Чурчила плакал навзрыд.
Кирилл тоже.
– Еще прощай!
– А если мы в другой раз встретимся? – спросил Кирилл.
– Тогда уж, конечно, я отклоню меч свой от тебя! – отвечал сын.
Они обнялись и расстались.
Московитяне, между тем, стали брать видимый перевес численностью.
Дмитрий один не в силах был отражать
Смятение в рядах сделалось всеобщим.
Чурчила, расставшись с отцом, бросился на помощь к товарищам, но поздно: он успел только поднять меч, брошенный ляхом во время бегства, и поспешил с ним на помощь к новгородскому воеводе, недавно принявшему участие в битве, и, будучи сам пеший, стал защищать его от конника, меч которого уже был готов опуститься на голову воеводы… Чурчила сделал взмах мечом, и конь всадника опустился на колени, а сам всадник повалился через его голову и меч воткнулся в землю.
– Кто бы ты ни был, храбрый витязь! – радостно произнес воевода, спасенный от смерти, – прими от меня этот перстень вместо талисмана и действуй на меня им по твоему соизволению: все что только не идет против чести и совести, все сделаю я для тебя. Клянусь в том смертным часом своим!
Он сунул в руку Чурчилы перстень.
Последний обомлел: он узнал по голосу спасенного им: это был посадник Фома, отец Насти.
Нравственное потрясение в связи с обилием потерянной крови обессилили его.
Он упал.
На двух щитах понесли его в Новгород.
Новгородцы отступили.
Таким образом Городище было занято московитянами за одну ночь.
Вечером 27-го ноября великий князь подступил к Новгороду с братом своим Андреем Меньшим и с племянником, князем Верейским, и расположился ставками у Троицы на Озерской, на берегу Волхова, в трех верстах от города, в селе Лошанском. Брату своему велел он стать в Благовещенском монастыре, князю Ивану Юрьевичу – в Юрьевском, Холмскому – в Аркадьевском, Александру Оболенскому – у Николы на Мостицах, Борису Оболенскому – в местечке Соков, у Благовещенья, князю Василию Верейскому – на Лисьей горке, а боярину Федору Давыдовичу и князю Ивану Стриге-Оболенскому – на Городище.
Город, таким образом, был окружен со всех сторон, великий князь решил заставить сдаться новгородцев, истомив их голодом.
Псковитяне подвозили к нему, кроме огнестрельного оружия, хлеб пшеничный, калачи, муку, рыбу, медь, и стан его имел вид постоянного шумного пира.
Новгородцы же были лишены всякого продовольствия и голодали.
Только порой смельчаки, предводимые Чурчилой, внезапно делали вылазки из города, врасплох нападали на москвитян и отбивали у них кое-что из продовольствия.
Великий князь знал Чурчилу, знал, чей он сын, и назначил в награду за поимку его столько золота, сколько потянет сам пойманный.
Но сделать это было не легко.
XXVII.
Прошло несколько дней. Был поздний зимний вечер.
Терем степенного посадника Фомы весь горел огнями, пробивавшимися наружу лишь сквозь узкие щели железных ставень.

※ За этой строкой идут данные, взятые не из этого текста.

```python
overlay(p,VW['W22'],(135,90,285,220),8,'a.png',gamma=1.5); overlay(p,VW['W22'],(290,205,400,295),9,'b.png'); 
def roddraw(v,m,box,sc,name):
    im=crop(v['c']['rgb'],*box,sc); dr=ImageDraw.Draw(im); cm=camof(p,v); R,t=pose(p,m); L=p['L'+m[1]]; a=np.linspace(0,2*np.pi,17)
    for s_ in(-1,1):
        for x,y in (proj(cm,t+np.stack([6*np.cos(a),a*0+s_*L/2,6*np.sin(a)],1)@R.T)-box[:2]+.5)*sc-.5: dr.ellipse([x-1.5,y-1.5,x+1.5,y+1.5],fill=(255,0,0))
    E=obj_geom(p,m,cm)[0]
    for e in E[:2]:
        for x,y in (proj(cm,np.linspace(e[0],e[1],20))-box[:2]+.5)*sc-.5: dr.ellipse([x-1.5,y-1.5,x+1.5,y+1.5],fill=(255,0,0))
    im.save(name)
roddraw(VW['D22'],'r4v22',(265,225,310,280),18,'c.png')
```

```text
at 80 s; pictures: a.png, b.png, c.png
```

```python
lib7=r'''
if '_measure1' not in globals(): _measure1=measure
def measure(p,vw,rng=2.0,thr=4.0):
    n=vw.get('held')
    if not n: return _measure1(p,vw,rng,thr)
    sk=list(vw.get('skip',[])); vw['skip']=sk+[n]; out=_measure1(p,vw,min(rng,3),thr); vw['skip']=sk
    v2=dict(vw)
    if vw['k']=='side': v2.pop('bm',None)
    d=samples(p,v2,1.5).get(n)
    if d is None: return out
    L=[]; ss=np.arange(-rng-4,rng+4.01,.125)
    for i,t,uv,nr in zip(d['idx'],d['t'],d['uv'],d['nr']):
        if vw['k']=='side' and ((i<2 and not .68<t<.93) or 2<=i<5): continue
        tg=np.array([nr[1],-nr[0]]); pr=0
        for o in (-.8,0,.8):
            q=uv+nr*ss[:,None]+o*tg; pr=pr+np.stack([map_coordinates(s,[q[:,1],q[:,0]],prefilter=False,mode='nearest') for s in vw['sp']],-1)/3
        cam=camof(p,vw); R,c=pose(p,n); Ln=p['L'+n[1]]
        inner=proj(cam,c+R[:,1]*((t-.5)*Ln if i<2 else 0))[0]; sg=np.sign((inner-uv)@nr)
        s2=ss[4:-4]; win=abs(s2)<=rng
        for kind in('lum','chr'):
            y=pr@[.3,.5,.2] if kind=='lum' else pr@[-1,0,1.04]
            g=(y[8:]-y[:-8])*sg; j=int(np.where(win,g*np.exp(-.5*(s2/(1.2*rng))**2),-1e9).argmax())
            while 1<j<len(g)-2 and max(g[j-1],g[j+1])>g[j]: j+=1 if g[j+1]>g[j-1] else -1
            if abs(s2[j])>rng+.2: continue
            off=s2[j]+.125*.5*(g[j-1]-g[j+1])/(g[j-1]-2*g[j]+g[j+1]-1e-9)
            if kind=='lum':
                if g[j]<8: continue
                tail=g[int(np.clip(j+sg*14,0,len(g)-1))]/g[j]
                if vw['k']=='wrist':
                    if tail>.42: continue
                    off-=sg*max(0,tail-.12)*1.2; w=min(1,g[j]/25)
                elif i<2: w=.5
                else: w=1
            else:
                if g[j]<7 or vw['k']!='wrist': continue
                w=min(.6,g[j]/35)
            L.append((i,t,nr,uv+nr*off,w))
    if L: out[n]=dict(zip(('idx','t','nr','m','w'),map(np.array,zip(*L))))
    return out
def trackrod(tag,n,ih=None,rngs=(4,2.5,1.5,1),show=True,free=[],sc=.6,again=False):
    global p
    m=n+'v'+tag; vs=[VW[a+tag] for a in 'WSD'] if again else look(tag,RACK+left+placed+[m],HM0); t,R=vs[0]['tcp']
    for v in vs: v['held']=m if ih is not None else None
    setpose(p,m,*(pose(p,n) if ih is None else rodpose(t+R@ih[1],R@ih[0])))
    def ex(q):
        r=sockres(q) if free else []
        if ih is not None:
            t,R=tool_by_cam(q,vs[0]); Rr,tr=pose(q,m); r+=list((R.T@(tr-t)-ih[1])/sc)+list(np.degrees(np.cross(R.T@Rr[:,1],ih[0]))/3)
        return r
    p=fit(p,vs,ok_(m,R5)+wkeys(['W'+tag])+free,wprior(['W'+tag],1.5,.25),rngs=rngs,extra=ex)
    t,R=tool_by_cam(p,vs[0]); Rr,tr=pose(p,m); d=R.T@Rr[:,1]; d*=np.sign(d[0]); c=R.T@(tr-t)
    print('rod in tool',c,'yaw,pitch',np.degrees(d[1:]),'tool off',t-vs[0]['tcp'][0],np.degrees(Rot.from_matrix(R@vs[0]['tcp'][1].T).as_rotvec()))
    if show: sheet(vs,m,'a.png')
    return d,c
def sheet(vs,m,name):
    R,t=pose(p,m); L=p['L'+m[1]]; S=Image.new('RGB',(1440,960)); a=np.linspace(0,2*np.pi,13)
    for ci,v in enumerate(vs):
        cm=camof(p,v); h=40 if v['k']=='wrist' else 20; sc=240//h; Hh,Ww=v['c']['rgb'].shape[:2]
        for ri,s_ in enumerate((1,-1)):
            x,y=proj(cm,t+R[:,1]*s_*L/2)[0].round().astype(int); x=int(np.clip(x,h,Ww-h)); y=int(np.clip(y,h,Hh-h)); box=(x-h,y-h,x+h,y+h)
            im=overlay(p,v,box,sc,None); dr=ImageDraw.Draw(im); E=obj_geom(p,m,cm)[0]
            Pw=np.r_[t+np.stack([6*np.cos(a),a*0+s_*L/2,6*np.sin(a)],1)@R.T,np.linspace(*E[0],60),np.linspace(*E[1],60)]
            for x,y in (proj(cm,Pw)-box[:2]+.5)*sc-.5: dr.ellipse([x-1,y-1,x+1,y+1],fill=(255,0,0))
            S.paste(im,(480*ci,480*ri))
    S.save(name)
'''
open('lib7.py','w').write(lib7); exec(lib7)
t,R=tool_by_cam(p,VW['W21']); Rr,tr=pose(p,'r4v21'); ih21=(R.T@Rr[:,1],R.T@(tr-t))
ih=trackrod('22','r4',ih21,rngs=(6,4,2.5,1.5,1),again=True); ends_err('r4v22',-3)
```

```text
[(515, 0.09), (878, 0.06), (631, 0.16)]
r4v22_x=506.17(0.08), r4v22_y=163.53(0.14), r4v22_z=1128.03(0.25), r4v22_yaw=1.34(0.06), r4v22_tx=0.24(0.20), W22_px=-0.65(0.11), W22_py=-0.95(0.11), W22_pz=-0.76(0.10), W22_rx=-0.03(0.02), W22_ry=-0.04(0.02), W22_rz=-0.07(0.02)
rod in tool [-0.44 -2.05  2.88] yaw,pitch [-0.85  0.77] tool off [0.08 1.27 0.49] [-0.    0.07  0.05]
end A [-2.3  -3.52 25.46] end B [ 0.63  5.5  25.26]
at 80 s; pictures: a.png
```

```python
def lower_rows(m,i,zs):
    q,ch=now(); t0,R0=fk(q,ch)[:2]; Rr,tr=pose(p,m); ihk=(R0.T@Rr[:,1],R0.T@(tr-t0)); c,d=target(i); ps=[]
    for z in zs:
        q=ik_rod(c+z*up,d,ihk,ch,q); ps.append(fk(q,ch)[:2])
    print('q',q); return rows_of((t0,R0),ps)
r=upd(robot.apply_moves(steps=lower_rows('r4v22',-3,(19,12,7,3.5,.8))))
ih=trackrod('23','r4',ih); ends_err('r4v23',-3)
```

Ворота были раскрыты настежь. На дворе, под навесом, слышалось фырканье лошадей, лай цепных псов, звон их цепей, беготня прислуги и скрип то и дело въезжающих во двор саней, пошевней, роспусков.
Из экипажей выходили гости и, поднявшись на несколько ступеней крыльца, отряхивались в сенях от снега и входили в приемную светлицу, истово крестясь в передний угол и кланяясь хозяину и гостям.
Приемная светлица, ярко освещенная огнями, была полна разряженными женщинами.
В красном углу, под образом Пречистой Богородицы, были поставлены две небольшие скамьи, обитые голубой камкой.
Они были пусты.
Посредине светлицы стоял длинный стол, покрытый белой скатертью и буквально ломившийся от разных сладких закусок, оловянников крепкого меда и других яств и питий.
В заднем углу, за толстым обрубком дерева, недвижимо сидел немолодых уже лет мужчина, с широкой бородой, закрывавшей половину его лица. Длинные волосы, широкими прядями спадавшие также на лицо этого человека, закрывали его совершенно, только глаза, черные как уголь, быстрые, блестящие, пристально глядели на поверхность стоявшего перед ним сосуда, наполненного водой.
Это был запах, или кудесник, приглашенный Фомой в его терем, по обычаю того времени, так как без него не мог состояться ни один брак, а вечер этот был назначен для благословения образом и обручения невесты и жениха – дочери посадника Фомы, Настасьи и польского пана.
Кудесник гадал о будущей судьбе их.
Все гости затаили дыхание, смотря на его занятия, глядели на него с суеверным страхом и лишь изредка переглядывались между собой, покачивая головами, и шептали про себя молитву, считая его действия сношением с нечистой силой.
Вдруг среди невозмутимой тишины кудесник поднял голову, окинул всех своим стальным взглядом и глухо проговорил:
– Кровь на дне!
Лица всех побледнели от ужаса.
– По окончании обряда благословения, вспрысни жениха с невестой водой и от них отлегает всякое зло, и сила нечистая ожжет крылья свои при прикосновении к ним.
Все оживились, воспрянули, точно гора свалилась с плеч у каждого.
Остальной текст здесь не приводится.